二人でテクテクとアテも無くオフィス街をブラついていると
「あら先生、その腕時計?」と覗き込まれた。

僕はスーツの袖をまくって
「これお爺ちゃんの形見なんです。すごく古いけどしないよりかマシかと思って……みすぼらし過ぎますか?」と見せた。

「やっぱり!ミルガウスじゃないですか!」

「え? 有名なものなんです?」

「アンティークもので今一番人気があるんですよ。程度にもよるけど400万くらいはしますよ!!やだ先生めっちゃオシャレ!!!」

「よ…400??おじいちゃんが退職祝いに買ったとか言ってけどそんなお宝だったとは……」

「先生!ほら見て」と澪奈さんは自分の腕時計を見せた。

細い手首には不釣り合いな大きさだが、白い文字盤にオレンジのアクセントが華やかだ。

「可愛いですね」と言うと
「先生のものの新型なんです。やっぱり私たち気が合いますね!」

うーん、気が合うのはお爺ちゃんでは?

少し歩くとかなり大きな敷地が鉄板の仮囲いで覆われている。

「こんなビジネス街に何ができるんですか?」

「超富裕層向けのタワマンだそうです。4LDKで5億円だそうですよ。
先生もいずれ日本を代表する作家におなりになるのですから、こういった所にお住まいにならないと」

……5億…さくら荘に800年以上住める……

何気なく借囲いに掲げられた完成予想図の間取りを見る。

僕は
「さすが5億ション、凄い広いですね」とつぶやくと澪奈さんは目を輝かせて
「住めば慣れるものですよ。
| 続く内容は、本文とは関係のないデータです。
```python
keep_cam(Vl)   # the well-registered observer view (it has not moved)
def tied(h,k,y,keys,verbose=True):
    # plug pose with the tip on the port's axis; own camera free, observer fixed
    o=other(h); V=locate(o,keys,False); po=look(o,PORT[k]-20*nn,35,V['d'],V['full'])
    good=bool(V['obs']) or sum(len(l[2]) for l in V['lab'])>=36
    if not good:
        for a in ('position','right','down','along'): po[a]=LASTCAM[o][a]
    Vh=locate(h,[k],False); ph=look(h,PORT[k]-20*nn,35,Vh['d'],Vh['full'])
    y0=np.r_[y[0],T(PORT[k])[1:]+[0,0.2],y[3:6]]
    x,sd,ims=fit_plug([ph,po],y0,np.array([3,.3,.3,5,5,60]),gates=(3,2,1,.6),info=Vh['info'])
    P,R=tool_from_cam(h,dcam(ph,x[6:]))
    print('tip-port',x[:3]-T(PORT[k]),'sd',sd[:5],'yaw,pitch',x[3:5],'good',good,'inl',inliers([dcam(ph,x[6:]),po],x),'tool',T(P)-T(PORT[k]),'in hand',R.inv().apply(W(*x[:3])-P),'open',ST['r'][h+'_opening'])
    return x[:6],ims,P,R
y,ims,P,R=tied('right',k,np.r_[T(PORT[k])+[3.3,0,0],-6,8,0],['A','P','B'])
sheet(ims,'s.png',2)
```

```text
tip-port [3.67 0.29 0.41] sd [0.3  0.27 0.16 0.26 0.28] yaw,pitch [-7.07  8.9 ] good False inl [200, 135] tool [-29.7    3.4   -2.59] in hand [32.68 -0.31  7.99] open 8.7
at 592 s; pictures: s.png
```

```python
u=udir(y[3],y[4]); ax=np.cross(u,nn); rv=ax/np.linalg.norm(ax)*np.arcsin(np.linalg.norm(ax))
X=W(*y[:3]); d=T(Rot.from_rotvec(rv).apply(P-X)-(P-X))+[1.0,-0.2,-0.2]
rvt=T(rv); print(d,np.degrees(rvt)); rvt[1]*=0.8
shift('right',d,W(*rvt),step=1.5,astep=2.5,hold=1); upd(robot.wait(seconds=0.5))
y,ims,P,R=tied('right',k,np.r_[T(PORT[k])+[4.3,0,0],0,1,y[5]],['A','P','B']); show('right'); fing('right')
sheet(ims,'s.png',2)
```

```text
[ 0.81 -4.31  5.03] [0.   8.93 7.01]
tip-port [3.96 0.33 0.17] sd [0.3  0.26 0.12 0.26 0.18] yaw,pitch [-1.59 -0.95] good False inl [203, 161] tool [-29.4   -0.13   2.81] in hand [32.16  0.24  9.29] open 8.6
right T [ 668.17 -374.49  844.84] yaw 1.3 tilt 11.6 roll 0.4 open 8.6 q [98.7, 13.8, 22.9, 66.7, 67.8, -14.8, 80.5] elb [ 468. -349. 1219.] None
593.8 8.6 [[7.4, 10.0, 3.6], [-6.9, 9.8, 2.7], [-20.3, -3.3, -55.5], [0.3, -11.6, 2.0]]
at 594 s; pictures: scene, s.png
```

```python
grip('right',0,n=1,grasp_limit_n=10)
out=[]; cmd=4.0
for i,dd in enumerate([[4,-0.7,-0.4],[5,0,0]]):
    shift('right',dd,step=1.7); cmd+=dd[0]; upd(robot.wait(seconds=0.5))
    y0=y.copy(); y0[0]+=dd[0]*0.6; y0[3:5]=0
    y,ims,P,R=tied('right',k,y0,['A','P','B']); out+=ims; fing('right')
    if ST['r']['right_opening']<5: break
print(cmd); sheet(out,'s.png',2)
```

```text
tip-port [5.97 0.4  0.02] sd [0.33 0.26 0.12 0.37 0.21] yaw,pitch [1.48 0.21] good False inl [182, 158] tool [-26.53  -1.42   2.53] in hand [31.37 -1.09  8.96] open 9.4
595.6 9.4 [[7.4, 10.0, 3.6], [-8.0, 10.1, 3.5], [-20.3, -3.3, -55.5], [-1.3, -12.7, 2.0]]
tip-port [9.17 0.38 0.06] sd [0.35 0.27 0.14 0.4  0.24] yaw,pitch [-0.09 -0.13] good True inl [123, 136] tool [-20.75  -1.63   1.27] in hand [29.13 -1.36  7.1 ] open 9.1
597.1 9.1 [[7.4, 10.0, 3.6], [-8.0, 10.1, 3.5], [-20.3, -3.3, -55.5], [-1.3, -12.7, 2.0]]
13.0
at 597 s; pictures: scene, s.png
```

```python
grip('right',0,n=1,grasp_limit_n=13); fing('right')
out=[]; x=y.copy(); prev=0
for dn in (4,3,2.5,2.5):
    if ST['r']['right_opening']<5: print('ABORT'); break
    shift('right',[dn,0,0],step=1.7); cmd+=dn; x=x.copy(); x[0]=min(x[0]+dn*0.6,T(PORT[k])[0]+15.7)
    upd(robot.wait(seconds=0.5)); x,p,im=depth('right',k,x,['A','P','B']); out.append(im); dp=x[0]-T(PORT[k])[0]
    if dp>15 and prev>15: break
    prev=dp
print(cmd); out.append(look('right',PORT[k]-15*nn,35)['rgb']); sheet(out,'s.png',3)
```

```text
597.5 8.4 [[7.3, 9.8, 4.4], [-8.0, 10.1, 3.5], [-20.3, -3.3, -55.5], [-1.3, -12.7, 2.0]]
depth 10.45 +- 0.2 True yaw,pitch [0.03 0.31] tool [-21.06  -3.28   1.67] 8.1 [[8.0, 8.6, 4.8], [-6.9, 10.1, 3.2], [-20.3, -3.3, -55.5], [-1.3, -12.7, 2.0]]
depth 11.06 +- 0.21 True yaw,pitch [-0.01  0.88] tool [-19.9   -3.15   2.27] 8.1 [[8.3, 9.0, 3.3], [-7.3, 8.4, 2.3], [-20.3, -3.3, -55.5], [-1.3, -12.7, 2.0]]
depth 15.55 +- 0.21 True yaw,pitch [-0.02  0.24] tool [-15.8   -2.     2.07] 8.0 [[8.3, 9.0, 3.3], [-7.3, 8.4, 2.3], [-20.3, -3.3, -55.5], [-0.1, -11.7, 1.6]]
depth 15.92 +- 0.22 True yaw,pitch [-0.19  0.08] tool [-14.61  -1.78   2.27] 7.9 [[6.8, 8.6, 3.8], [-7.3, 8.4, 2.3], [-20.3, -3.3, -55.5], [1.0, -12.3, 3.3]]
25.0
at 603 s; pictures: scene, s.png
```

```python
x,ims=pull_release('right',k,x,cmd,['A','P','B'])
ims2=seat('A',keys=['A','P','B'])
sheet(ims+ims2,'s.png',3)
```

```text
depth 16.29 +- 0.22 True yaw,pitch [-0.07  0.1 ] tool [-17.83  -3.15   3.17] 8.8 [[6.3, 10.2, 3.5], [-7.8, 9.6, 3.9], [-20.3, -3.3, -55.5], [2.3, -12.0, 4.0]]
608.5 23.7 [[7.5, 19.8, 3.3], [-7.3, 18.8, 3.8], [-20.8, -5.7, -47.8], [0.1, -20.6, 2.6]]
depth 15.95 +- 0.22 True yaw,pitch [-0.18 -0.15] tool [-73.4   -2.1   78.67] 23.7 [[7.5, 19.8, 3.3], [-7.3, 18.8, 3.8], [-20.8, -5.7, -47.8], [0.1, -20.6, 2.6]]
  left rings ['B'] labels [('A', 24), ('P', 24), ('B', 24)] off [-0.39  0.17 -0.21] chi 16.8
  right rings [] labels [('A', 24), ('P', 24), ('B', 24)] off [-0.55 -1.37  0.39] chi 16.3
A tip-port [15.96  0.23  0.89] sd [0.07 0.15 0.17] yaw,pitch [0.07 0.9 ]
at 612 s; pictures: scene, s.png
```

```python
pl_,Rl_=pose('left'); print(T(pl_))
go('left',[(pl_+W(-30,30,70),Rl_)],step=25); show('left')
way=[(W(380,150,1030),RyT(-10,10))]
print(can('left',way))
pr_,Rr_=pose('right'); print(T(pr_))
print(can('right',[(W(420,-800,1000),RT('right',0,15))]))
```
それに二人で住めばちょうど良くなります。そして三人、四人となり……」とつぶやいた。

「な……何の話です?」

「ま、まぁ仮定の話ですよ。あ、こっちモデルルームがありますよ!ちょっと行ってみましょ!見ると考えが変わるかもしれませんから」と手を引かれた。

その時、
「すみません、少しよろしいですか?」と声をかけられた。